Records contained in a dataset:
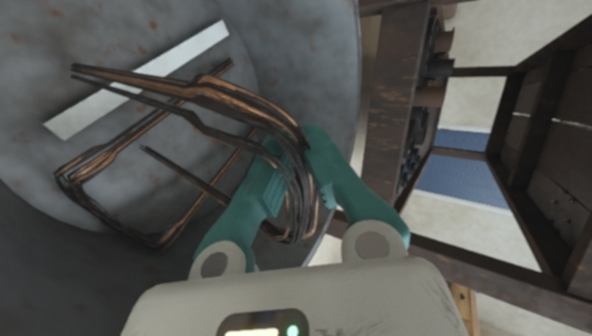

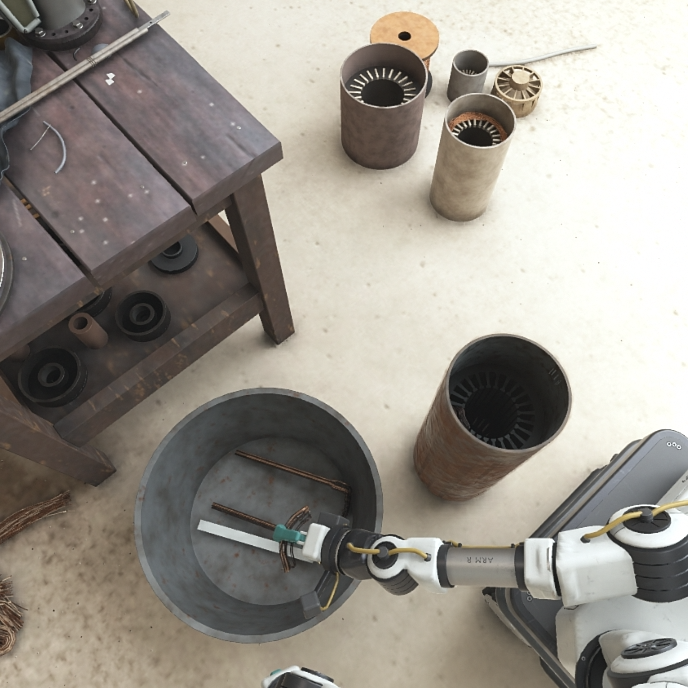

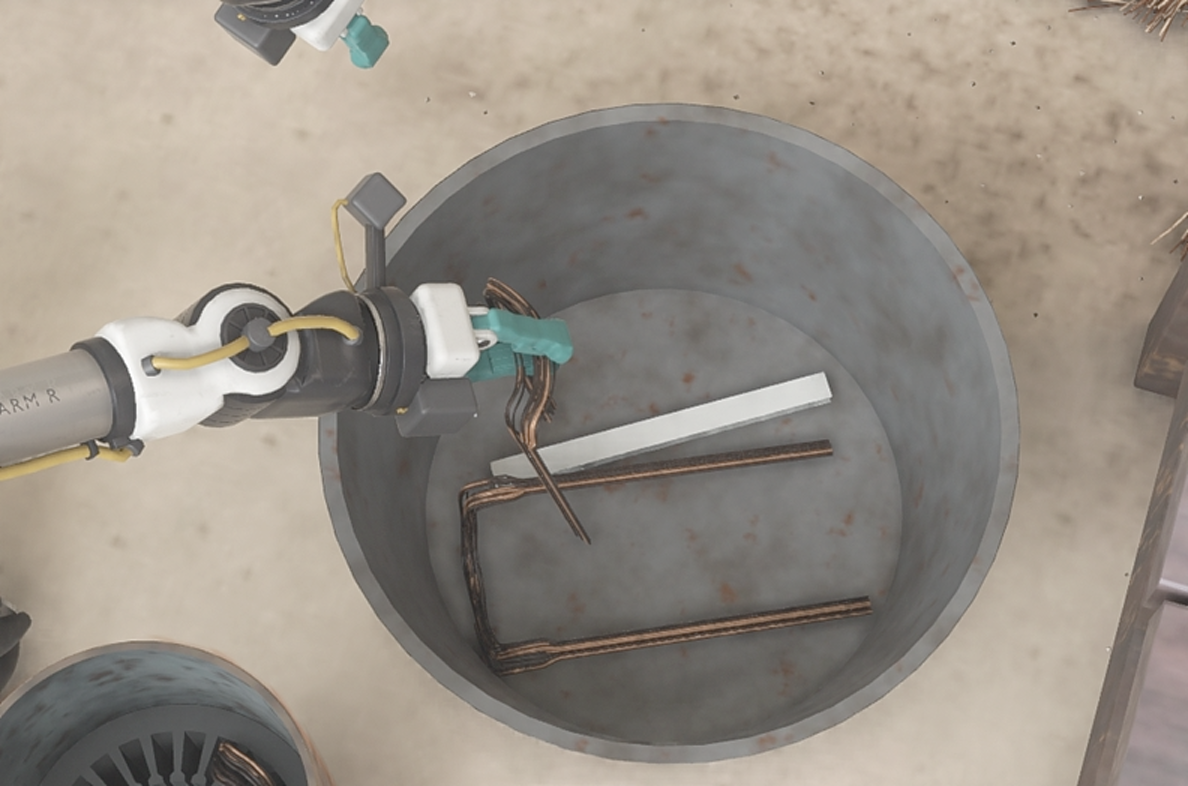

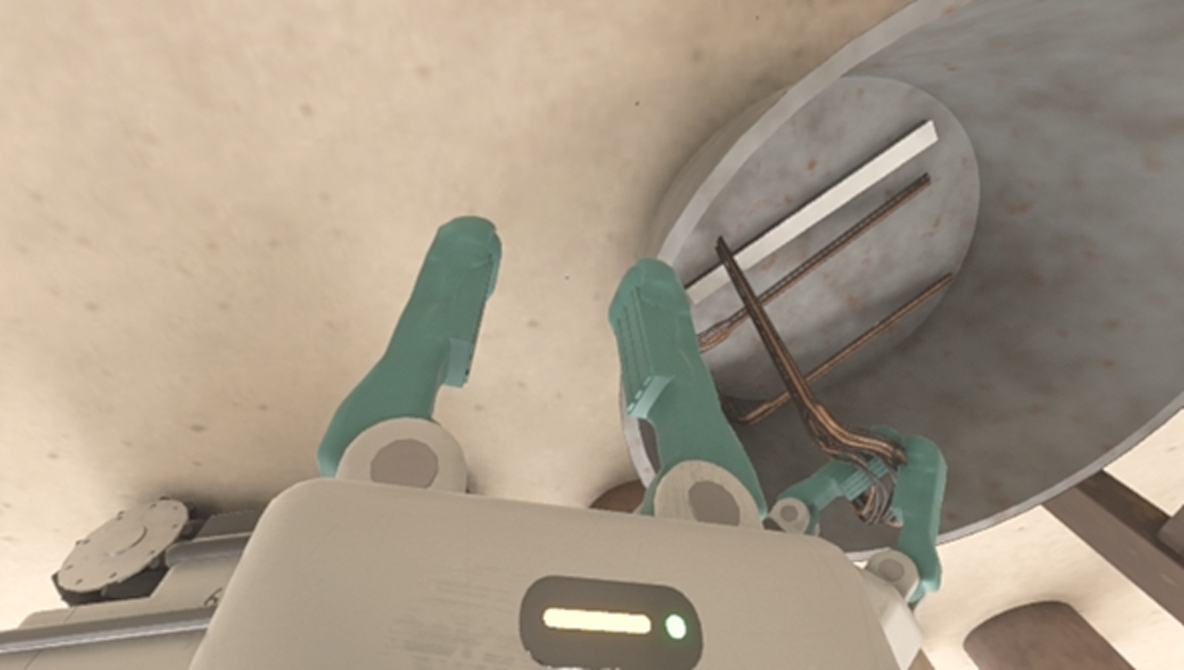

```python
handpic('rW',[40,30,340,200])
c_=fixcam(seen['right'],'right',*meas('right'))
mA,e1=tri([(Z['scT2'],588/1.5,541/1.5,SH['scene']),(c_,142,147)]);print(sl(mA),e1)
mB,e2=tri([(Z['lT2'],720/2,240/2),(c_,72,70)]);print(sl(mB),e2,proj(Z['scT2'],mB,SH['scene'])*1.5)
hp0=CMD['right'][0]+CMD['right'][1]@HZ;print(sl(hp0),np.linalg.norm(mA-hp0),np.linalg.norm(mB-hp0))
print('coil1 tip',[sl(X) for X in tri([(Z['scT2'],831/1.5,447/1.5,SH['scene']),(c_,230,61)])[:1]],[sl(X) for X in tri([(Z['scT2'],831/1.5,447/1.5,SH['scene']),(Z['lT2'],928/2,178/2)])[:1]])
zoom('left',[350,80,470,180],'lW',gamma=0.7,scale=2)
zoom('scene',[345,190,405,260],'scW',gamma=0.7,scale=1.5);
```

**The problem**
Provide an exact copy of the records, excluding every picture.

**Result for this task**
```python
handpic('rW',[40,30,340,200])
c_=fixcam(seen['right'],'right',*meas('right'))
mA,e1=tri([(Z['scT2'],588/1.5,541/1.5,SH['scene']),(c_,142,147)]);print(sl(mA),e1)
mB,e2=tri([(Z['lT2'],720/2,240/2),(c_,72,70)]);print(sl(mB),e2,proj(Z['scT2'],mB,SH['scene'])*1.5)
hp0=CMD['right'][0]+CMD['right'][1]@HZ;print(sl(hp0),np.linalg.norm(mA-hp0),np.linalg.norm(mB-hp0))
print('coil1 tip',[sl(X) for X in tri([(Z['scT2'],831/1.5,447/1.5,SH['scene']),(c_,230,61)])[:1]],[sl(X) for X in tri([(Z['scT2'],831/1.5,447/1.5,SH['scene']),(Z['lT2'],928/2,178/2)])[:1]])
zoom('left',[350,80,470,180],'lW',gamma=0.7,scale=2)
zoom('scene',[345,190,405,260],'scW',gamma=0.7,scale=1.5);
```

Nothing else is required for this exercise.